Personal information
- Born: November 16, 1906 Shepherdsville, Kentucky, U.S.
- Died: September 24, 1946 (aged 39) Louisville, Kentucky
- Resting place: Saint Michael Cemetery, Louisville, Kentucky
- Occupation: Jockey

Horse racing career
- Sport: Horse racing
- Career wins: 721

Major racing wins
- Oakdale Handicap (1929) Bay Shore Handicap (1930) Cowdin Stakes (1930) Huron Handicap (1930) Chesapeake Stakes (1931, 1937) Lawrence Realization Stakes (1931) Hawthorne Gold Cup Handicap (1931) Wood Memorial Stakes (1931) Jockey Club Gold Cup (1931, 1934) Ladies Handicap (1931, 1937) Philadelphia Handicap (1931) Saratoga Handicap (1931, 1938) Champagne Stakes (1932, 1937) Great American Stakes (1934) Saratoga Cup (1934) Clark Handicap (1936) Belmont Futurity (1937) Pimlico Special (1937) Remsen Stakes (1937) Wilson Stakes (1938) Withers Stakes (1938) U.S. Triple Crown series: Kentucky Derby (1931, 1937) Preakness Stakes (1933, 1937) Belmont Stakes (1931, 1937)

Racing awards
- U.S. Champion Jockey by earnings (1931, 1937)

Honors
- United States' Racing Hall of Fame (1967)

Significant horses
- Twenty Grand, Head Play, Sun Beau, War Admiral, Menow

= Charles Kurtsinger =

American jockey

Charles Kurtsinger (November 16, 1906 – September 24, 1946) was an American Hall of Fame and National Champion jockey who won the Triple Crown in 1937.

Known as "Charley" and nicknamed "The Flying Dutchman", Kurtsinger was born in Shepherdsville, Kentucky and learned race riding from his jockey father and from veteran rider Mack Garner.
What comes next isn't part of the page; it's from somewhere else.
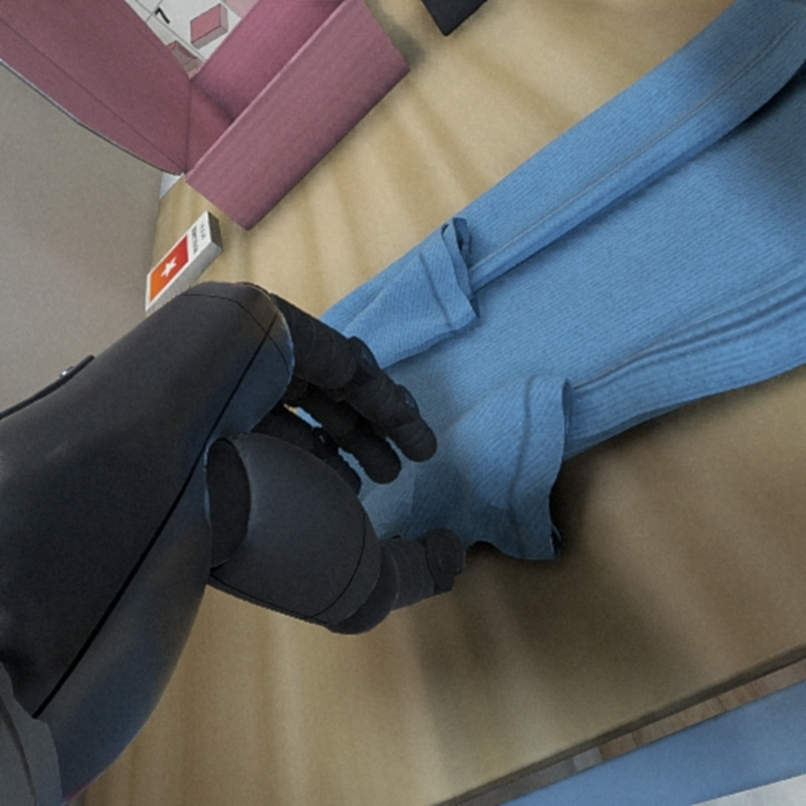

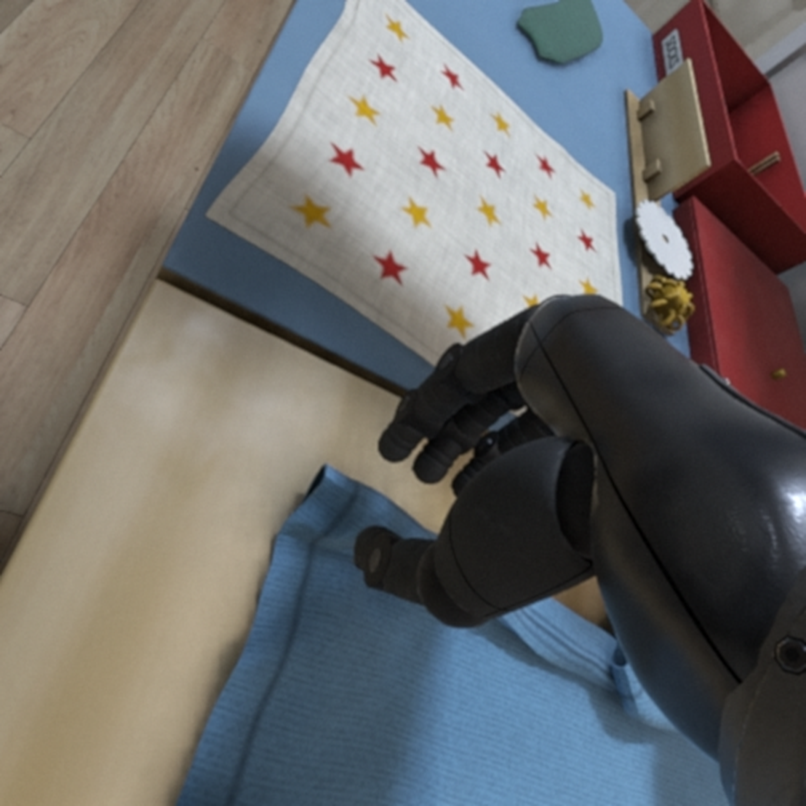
Among his career achievements, he won the 1931 Kentucky Derby and Belmont Stakes aboard Twenty Grand and the Preakness Stakes in 1933 with Head Play. However, he is best known as the jockey of U.S. Triple Crown champion War Admiral. In 1931 and 1937, Kurtsinger was the leading U.S. jockey in earnings. Over his career, he won 12.8% of his starts.
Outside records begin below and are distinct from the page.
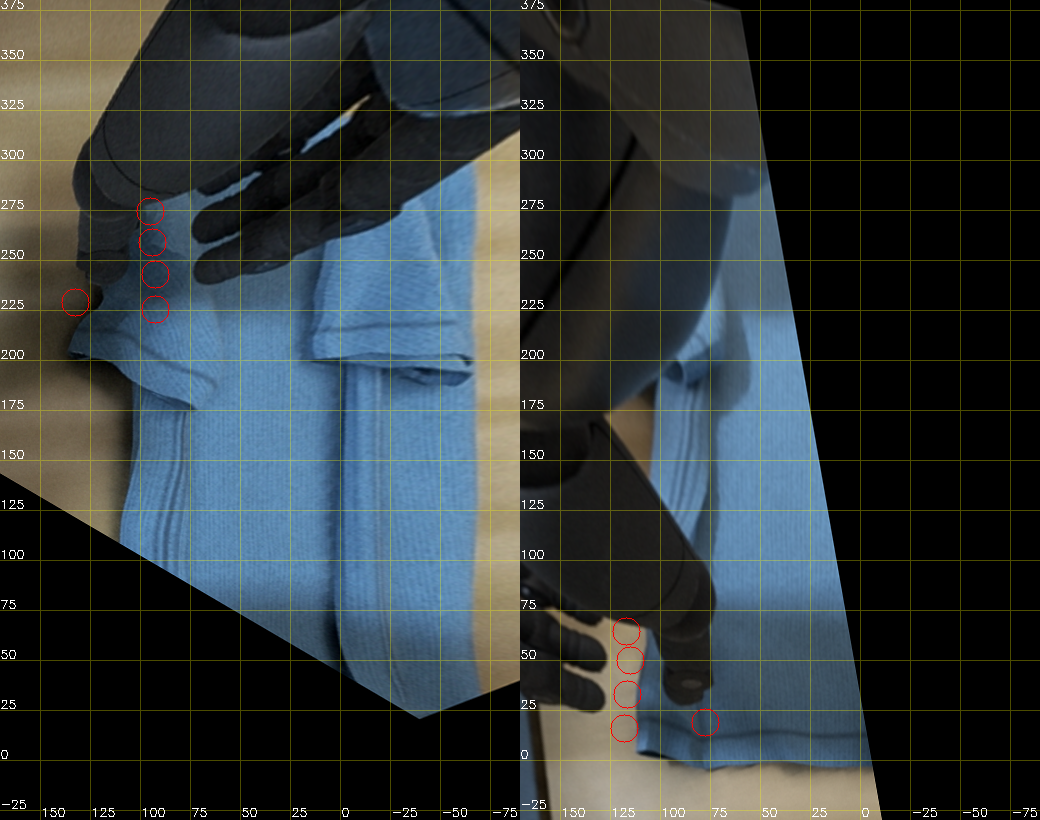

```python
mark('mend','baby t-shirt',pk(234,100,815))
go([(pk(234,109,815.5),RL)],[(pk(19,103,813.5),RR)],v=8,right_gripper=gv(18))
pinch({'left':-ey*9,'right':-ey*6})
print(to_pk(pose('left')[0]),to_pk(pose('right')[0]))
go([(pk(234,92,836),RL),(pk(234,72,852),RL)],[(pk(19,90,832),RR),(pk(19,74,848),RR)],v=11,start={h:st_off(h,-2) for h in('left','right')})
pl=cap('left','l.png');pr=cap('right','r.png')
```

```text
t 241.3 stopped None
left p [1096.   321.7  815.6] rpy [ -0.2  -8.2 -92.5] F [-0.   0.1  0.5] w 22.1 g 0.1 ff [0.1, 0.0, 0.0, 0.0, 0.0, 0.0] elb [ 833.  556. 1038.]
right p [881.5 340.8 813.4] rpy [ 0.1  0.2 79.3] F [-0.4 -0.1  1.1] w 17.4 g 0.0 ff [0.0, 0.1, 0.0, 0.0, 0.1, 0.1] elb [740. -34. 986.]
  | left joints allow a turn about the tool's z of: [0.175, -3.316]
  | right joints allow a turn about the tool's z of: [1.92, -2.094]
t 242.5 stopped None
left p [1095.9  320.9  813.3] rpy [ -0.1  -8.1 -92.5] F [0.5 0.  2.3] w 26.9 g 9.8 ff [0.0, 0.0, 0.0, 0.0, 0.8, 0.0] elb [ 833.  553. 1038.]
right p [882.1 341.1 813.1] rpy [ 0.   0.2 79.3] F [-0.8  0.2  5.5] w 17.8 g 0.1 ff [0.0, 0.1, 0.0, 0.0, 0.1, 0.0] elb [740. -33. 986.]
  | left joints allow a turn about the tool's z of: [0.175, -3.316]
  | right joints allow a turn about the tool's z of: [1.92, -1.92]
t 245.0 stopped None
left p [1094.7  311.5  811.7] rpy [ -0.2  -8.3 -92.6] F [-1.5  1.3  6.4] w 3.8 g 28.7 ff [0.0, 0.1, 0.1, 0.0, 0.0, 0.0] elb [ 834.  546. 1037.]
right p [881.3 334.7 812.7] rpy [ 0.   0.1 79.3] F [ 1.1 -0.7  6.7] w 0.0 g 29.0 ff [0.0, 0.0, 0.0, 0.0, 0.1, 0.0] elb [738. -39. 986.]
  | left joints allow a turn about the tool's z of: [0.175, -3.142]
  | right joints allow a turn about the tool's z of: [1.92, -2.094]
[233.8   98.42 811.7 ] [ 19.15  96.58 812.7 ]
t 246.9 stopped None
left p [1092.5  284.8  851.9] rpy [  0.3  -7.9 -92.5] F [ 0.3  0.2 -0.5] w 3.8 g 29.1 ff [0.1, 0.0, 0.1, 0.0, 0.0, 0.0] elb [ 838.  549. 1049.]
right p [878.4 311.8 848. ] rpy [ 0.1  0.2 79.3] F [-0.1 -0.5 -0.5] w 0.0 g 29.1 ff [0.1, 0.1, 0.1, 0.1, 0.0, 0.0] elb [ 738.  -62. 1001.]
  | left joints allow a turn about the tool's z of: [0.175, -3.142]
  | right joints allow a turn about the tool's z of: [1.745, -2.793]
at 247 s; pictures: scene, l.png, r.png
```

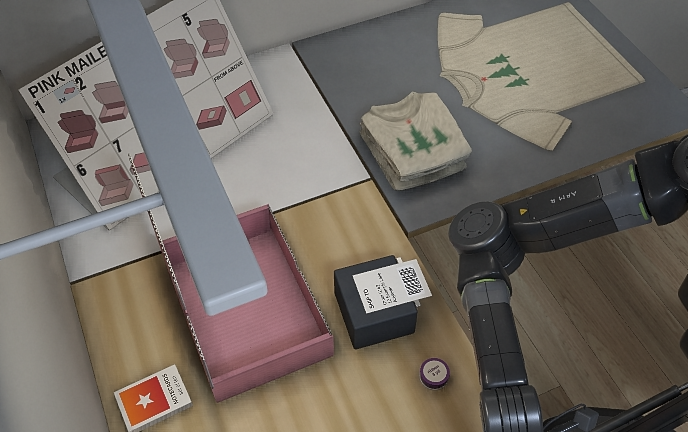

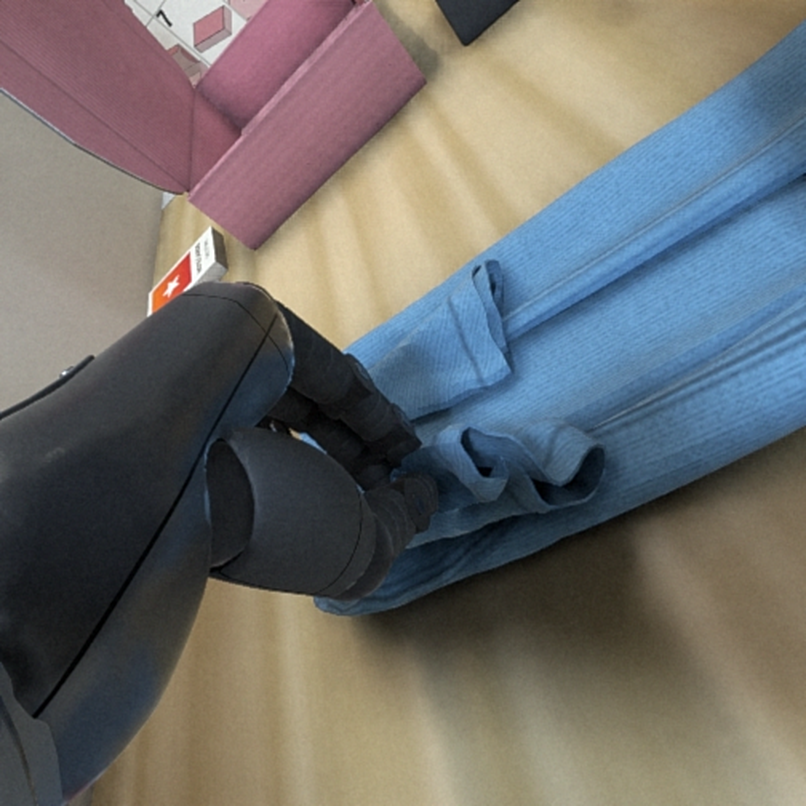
Kurtsinger was the jockey on War Admiral in the famous 1938 match race with Seabiscuit. Laura Hillenbrand's bestselling book Seabiscuit: An American Legend recounts the story. In the movie version, Kurtsinger was played by retired Hall of Fame jockey Chris McCarron.

Dealing with an injury that was not healing properly, Kurtsinger retired in 1939. He turned to training but died of complications from pneumonia in 1946 at the age of 39 and was inducted into the United States' National Museum of Racing and Hall of Fame in 1967.